In 1942 Hepburn, the defiantly “unfeminine” unashamedly upper-class star of comedy and drama (once deemed “Box Office Poison” when she hit a bad patch in the 1930's) filmed Woman of the Year, a huge comedy hit in which she co-starred for the first of nine times with Spencer Tracy. On-screen chemistry was such that more than one film fan imagined them married in “real life.” But Hepburn who was married to a gentleman named Ludlow Ogden Smith from 1928-1934 was single - though she lived “quietly” (as the Hollywood Closet would have it) with several women over the years.

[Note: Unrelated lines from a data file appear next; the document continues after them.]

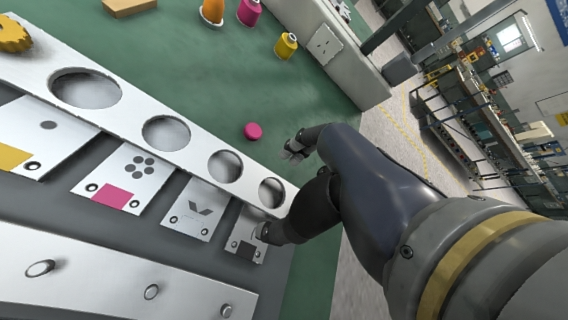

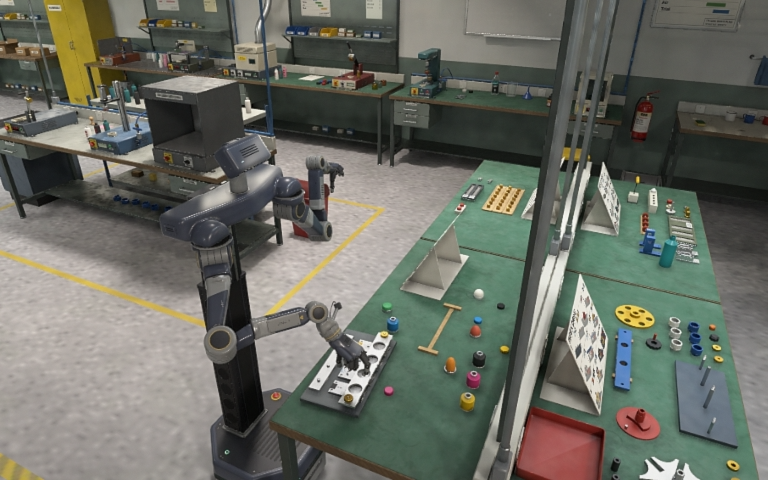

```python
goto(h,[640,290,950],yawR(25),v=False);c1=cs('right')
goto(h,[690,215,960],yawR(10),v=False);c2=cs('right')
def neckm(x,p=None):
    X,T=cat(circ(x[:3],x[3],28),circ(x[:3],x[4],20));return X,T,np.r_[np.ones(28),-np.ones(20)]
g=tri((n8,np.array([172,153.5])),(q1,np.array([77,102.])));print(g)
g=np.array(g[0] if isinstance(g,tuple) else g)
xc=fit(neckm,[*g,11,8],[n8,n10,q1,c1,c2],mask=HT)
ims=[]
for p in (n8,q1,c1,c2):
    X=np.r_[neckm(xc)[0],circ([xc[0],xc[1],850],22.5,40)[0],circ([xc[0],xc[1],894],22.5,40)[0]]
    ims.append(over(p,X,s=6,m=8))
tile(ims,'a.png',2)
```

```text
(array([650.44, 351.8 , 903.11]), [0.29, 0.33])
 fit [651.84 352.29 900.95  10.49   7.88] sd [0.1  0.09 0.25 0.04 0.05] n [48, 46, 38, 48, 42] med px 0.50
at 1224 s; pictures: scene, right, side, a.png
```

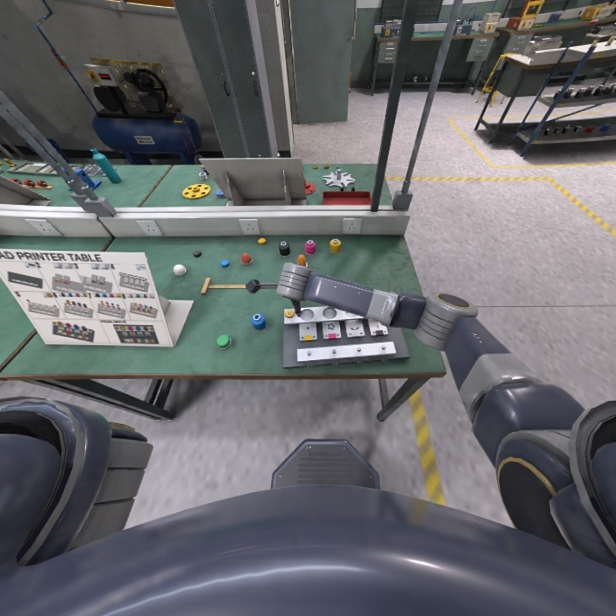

Tracy, who married Louise Treadwell in 1923 stayed married to her until his death in 1967. And it was at that point the myth-making apparatus of the Tracy-Hepburn “love story” switched into high gear. They were indeed “a couple,” Hepburn apparently willing to put up with Tracy's alcoholic abusiveness as his wife never did. But those closest to the couple doubt that there was anything sexual about their co-dependency.

Tracy needed “looking after,” and one of the best places to do so was the bungalow of George Cukor's home that the great gay director had set aside for him and Hepburn. It was ideal also as long-time Cukor friend critic Kevin Thomas notes “Tracy loved to hear gossip.” And where better than at George's. As for “Kate” while her dalliances with director George Stevens and entrepreneur Howard Hughes have been noted, her sapphic sorties haven't been given much attention at all, even by bio-hagiographer A Scott Berg, whose Kate Remembered ranks as one of the of the least-revealing books of its kind ever written. Still Berg manages to “drop a hairpin” via a quote from producer Irene Mayer Selznick, who knew La Hepburn all-too-well.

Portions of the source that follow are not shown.